Caching rules call for the same route-level attention. Treat event streams as live responses, and remember that long-poll responses can carry updates meant for one user. Configure shared caches so they never keep either response as something they can hand to another client. Use cache headers that say exactly that, then check the proxy behavior with a client that connects through the deployed path.

The last one is shutdown. During a deploy, the server should stop accepting new realtime requests, close or drain the existing responses according to your policy, and leave clients a clear way to reconnect. Production shutdown comes later, but the route can already have the right structure in place. Every open SSE connection already has a cleanup handle, and every hanging long-poll request already has its one finalizer.

Choosing The Transport

The first question is usually which way the data mostly flows.

SSE moves events from server to client over one HTTP response, and the client sends its commands back through normal requests like POST /actions. That arrangement works nicely for dashboards, notifications, progress streams, job status, and audit feeds, anywhere the server does most of the updating and the client's messages are just ordinary API calls.

Long polling moves the same server-to-client updates through repeated responses instead. It pays off when clients or infrastructure push back on long-lived streaming responses, when you are dealing with older environments, or when each update batch fits cleanly into the API response contracts you already have. As a bonus, operations teams get the request-completion behavior they are used to seeing.

WebSocket gives you one bidirectional framed connection. Reach for it when the client sends frequent low-latency messages, when both sides need to speak whenever they want, or when the application already relies on the WebSocket frame-level behavior from the previous subchapter.

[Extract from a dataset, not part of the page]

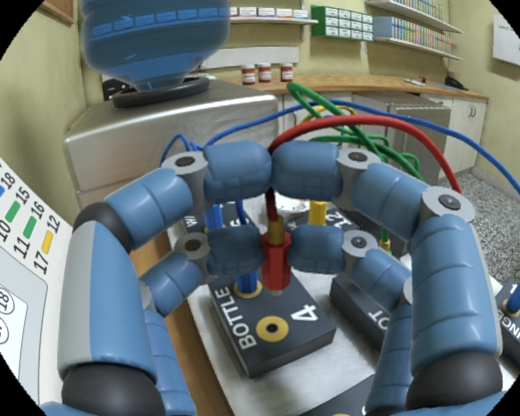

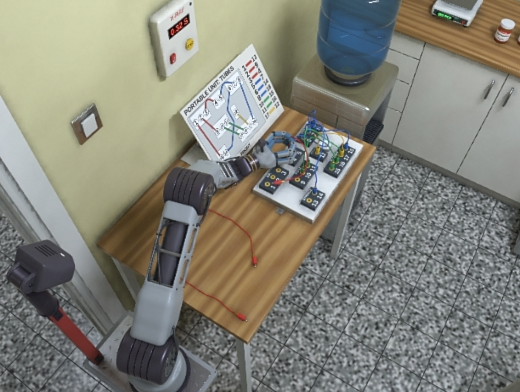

Look at payloads separately. SSE is text, so JSON over the data: field is the common path and works well, but binary payloads need encoding or a different transport altogether. Long polling can return JSON, newline-delimited JSON, or any normal HTTP body you like. WebSocket carries both text and binary messages once the upgrade is done.

What each one costs to run is different. SSE holds one response per client and pushes many events through it. Long polling holds one request per client during the quiet stretches and spins up a new request every cycle. WebSocket holds one upgraded connection per client and brings along its own framing, ping/pong, close codes, and library behavior.

Recovery works differently in each as well. SSE hands you Last-Event-ID as a reconnect signal you get for free. Long polling sends the cursor as an explicit query parameter or header on every poll. WebSocket apps usually define a resume message or reconnect handshake of their own. The same cursor idea runs underneath all three, but each one carries it in a different place.

Latency is easy to get optimistic about, so look at it honestly. SSE can deliver an event the instant the server writes it and every layer in between flushes. Long polling can also deliver right away, as long as a request is already hanging when the event lands. The extra latency shows up between responses, in the window after the client receives one, parses it, advances the cursor, and sends the next request. With a tight loop that window is small. It widens with mobile browsers, background tabs, and client-side retry delays.

Capacity planning grows out of the state you hold. With SSE, that is open responses and write pressure. With long polling, it is hanging requests per second, the average hold time, and request churn. With WebSocket, it is upgraded sockets, frame parsing, ping/pong, and send queues. The next subchapters bring in slow-client policy and fanout, but this first choice already sets which counters you end up watching.

Most of the time the answer is unremarkable. Use SSE for one-way browser updates with replayable IDs, long polling for HTTP-only compatibility with bounded waits, and WebSocket for full-duplex sessions. Picking one of the three takes a few minutes. The cleanup, the timeouts, the buffering, the cursor windows, and the slow clients are what you will actually spend your time on.